La paix vous revient avec le silence, la paix mais aussi la fatigue qui vous surprend depuis des années chaque lendemain de bataille. Apaisement, épuisement se confondent, et plus vous scrutez la plaine, plus vous vous absentez de la petite cohorte qui s’agite autour de vous. Le cadavre d’un cavalier retient votre attention. Son casque chromé scintille, lui dissimulant le regard. Vous auriez voulu savoir de quelle couleur étaient ses yeux, deviner l’éblouissement de la jeunesse. il était beau, l’est encore, comme sculpté. Le geste qui vous échappe ressemble à une bénédiction, silence dans le silence radical qui vous est offert, sans plus de râles de mourants ni d’appels au secours : le froid de la nuit a abrégé les agonies. Pour le colonel, on n’en a retrouvé qu’un bras, apparemment les hussards à sa suite n’ont pu éviter de piétiner la dépouille. Il était déjà mort assure l’historiographe. Et le sabre est intact. "Pour le musée", vous murmurez, "pour le musée !" il répète, s’exclame, se répand en instructions pour l’ordonnance chargée de convoyer la relique, alors que rien ne sourd de la bouche ouverte du cavalier, que rien ne fera fondre le givre de sa moustache. Le sang de la blessure au bas-ventre - celle de la mort lente, de la longue souffrance - à déjà pris cette teinte de rouille, presque de camouflage. Il devait être aimé des femmes.

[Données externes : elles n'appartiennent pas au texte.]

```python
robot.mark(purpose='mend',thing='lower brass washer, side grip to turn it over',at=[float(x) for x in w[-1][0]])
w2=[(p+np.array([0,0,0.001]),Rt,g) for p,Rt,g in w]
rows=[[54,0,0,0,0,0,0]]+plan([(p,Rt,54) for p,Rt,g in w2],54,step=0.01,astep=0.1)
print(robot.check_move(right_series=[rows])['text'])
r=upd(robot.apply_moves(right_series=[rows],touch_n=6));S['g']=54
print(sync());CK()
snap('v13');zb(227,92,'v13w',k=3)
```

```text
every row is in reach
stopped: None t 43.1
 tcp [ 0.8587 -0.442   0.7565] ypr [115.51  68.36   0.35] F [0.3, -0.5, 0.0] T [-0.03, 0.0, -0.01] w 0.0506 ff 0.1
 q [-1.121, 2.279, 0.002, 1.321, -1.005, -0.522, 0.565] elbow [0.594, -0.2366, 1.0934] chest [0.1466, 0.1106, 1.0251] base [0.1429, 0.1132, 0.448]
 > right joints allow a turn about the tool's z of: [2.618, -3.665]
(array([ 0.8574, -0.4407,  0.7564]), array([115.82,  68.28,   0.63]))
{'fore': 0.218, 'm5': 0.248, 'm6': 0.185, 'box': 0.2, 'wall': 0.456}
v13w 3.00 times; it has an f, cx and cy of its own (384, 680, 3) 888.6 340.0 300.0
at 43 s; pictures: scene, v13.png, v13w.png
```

Sans doute frissonnez-vous puisque l’aide de camp s’en inquiète, qui va chercher votre pelisse malgré vos protestations, et revient accompagné du photographe qui vous portraiture, trônant dans le fauteuil en cuir, peau morte au milieu des peaux mortes. Vous brillez alors de tous vos galons, oui, solaire vous êtes de votre plein règne sur la plaine des corps épars, brisés ou transpercés, la lunette à la main, splendide ! il vous cadre en contre-plongée, l’aide de camp à votre gauche, l’historiographe à droite, arborant sa plume et son écritoire. A plat ventre en contrebas, il recommande :"ne bougeons plus". Vous souriez en vous accordant à l’immobilité de l’ensemble. Ce sera beau. Ne plus bouger, surtout ne plus bouger. Voilà qui ne vous demande guère d’efforts, vous qui n’aspirez par cette matinée d’hiver qu’à la pétrification générale. A quelques mètres du photographe, le corps du cavalier dont l’inertie vous fascine. L’objectif vous vise, vous braque, c’est un sourire contraint que vous lui livrez, résigné à cette mort relative pour que vive l’Histoire. l’aide de camp pose la fourrure sur vos épaules. Vous protestez doucement, mais vous y blottissez. Chacun soudain s’accorde à dire que le froid mord.
"Il faudrait maintenant que vous marchiez, mon Général, au milieu de la plaine, non, non, seul, une verticalité sur ces brisures, ces reptations de métal, de bois, d’étoffes. Votre silhouette, mon Général, sur fond d’aurore, de boue, de gel, avec des ombres crues et des lustres glacés. L’hommage du vainqueur aux morts, la voilà mon idée pour l’affiche de l’exposition."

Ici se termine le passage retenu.